US-Pärsident Trump drohte Nordkorea zuletzt unverhohlen

Nordkorea versus USA: Diplomatie und Rhetorik-Fassade

Freitag, 11. August 2017 | 18:26 Uhr

Nach dem Krieg der Worte ist im Atomkonflikt zwischen Nordkorea und den USA die Zeit der Diplomatie angebrochen. “Die US-Bemühungen sind von der Diplomatie getrieben. Sie zeitigen diplomatische Ergebnisse”, sagte Verteidigungsminister James Mattis am späten Donnerstagabend. Die Möglichkeit eines Krieges mit Nordkorea bezeichnete der frühere General als “katastrophal”.

Den eher besonnen gewählten Worten von Mattis steht in den USA die Rhetorik von Präsident Donald Trump gegenüber. Am Freitag erklärte Trump auf Twitter: “Militärische Lösungen sind nun voll einsatzfähig, wir stehen Gewehr bei Fuß, sollte Nordkorea unklug handeln. Hoffentlich findet Kim Jong-un einen anderen Weg.” Tags zuvor hatte er erklärt, das US-Atomwaffenarsenal sei in einem guten Zustand. “Es ist in Tip-Top-Verfassung”, sagte Trump. “Niemand, das gilt auch für Nordkorea, sollte uns mit irgendetwas bedrohen.”

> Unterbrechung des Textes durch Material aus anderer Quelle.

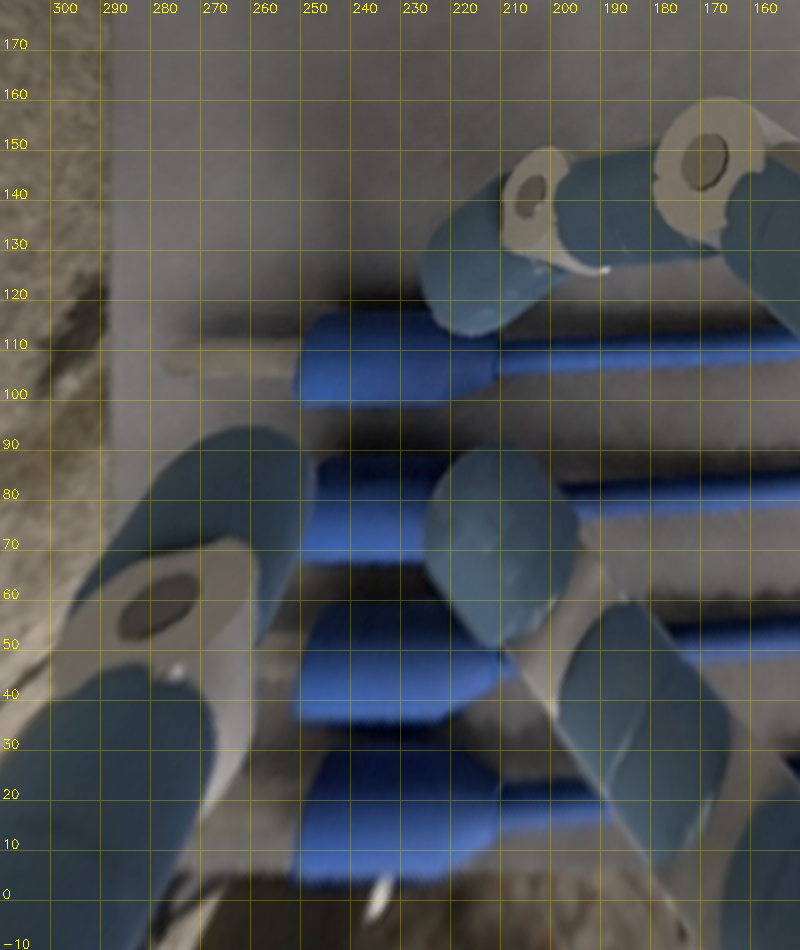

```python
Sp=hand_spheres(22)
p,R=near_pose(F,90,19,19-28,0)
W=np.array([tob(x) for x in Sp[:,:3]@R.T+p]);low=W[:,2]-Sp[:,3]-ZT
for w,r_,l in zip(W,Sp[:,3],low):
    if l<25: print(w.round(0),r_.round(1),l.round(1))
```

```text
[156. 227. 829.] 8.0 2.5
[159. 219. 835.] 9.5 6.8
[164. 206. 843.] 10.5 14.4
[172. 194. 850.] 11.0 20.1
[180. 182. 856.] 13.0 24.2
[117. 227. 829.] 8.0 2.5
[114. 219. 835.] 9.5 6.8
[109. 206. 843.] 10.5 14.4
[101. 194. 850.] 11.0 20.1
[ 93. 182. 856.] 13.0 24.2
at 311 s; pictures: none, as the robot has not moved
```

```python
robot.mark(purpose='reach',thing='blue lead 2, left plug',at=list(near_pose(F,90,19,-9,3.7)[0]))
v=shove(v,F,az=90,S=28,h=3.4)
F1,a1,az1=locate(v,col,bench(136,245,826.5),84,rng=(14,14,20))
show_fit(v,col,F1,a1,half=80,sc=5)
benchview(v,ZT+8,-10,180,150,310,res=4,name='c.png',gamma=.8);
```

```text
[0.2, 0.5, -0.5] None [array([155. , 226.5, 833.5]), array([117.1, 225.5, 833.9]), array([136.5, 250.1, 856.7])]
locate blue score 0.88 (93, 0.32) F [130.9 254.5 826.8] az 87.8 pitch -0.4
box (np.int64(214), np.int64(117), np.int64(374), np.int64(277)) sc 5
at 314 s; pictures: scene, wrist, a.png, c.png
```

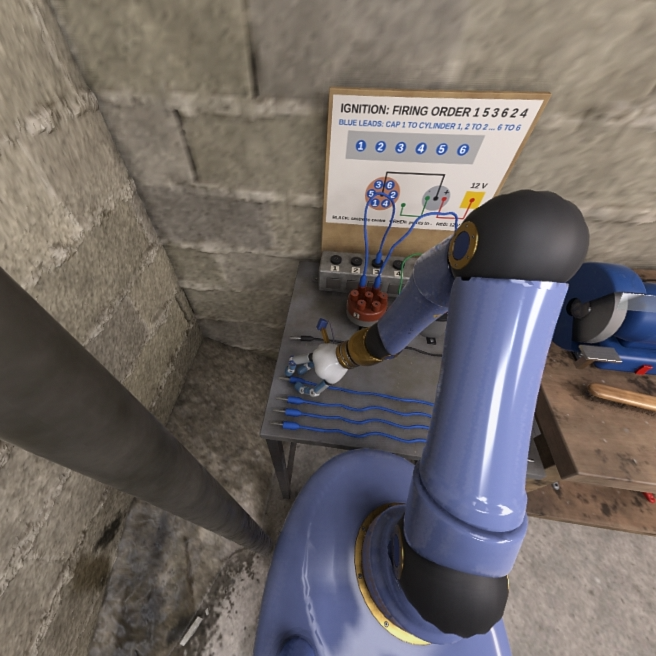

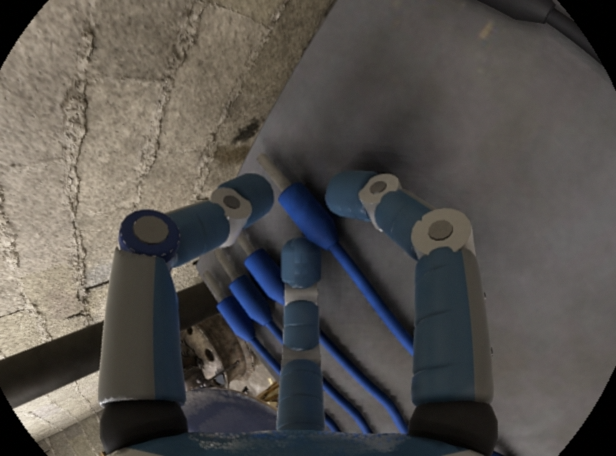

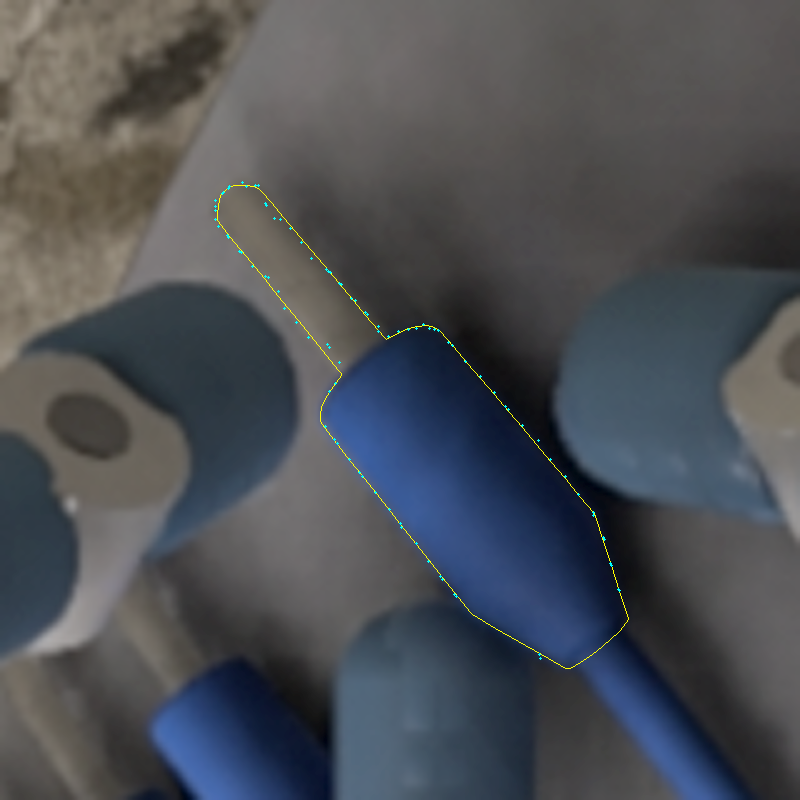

Trump kündigte auch an, dass die USA ihre Raketenabwehr aufstocken würden. Er werde dafür einen signifikanten Milliardenbetrag bereitstellen, sagte Trump. Er räumte jedoch ein, grundsätzlich auch zu Verhandlungen bereit zu sein. Die Börsen in aller Welt reagierten auf die Kriegsgefahr mit einem Abwärtstrend.

Nach Informationen der Nachrichtenagentur AP gibt es zwischen den USA und Nordkorea seit Monaten informelle diplomatische Kontakte. Sie würden auch gegenwärtig gepflegt, meldete die Agentur am Freitag. Der Dialog laufe über den US-Gesandten für die Nordkoreapolitik, Joseph Yun, und Pak Song-il, einen ranghohen nordkoreanischen Diplomaten bei den Vereinten Nationen.

Im Nordkorea-Konflikt schaukelt sich die Rhetorik auf beiden Seiten seit Tagen hoch. Nordkorea droht mit einem Angriff auf das US-Außengebiet Guam im Pazifik, allerdings halten Nordkorea-Experten eine Ausführung für unwahrscheinlich Trump hatte angekündigt, militärische Provokationen aus Pjöngjang mit “Feuer und Wut” beantworten zu wollen.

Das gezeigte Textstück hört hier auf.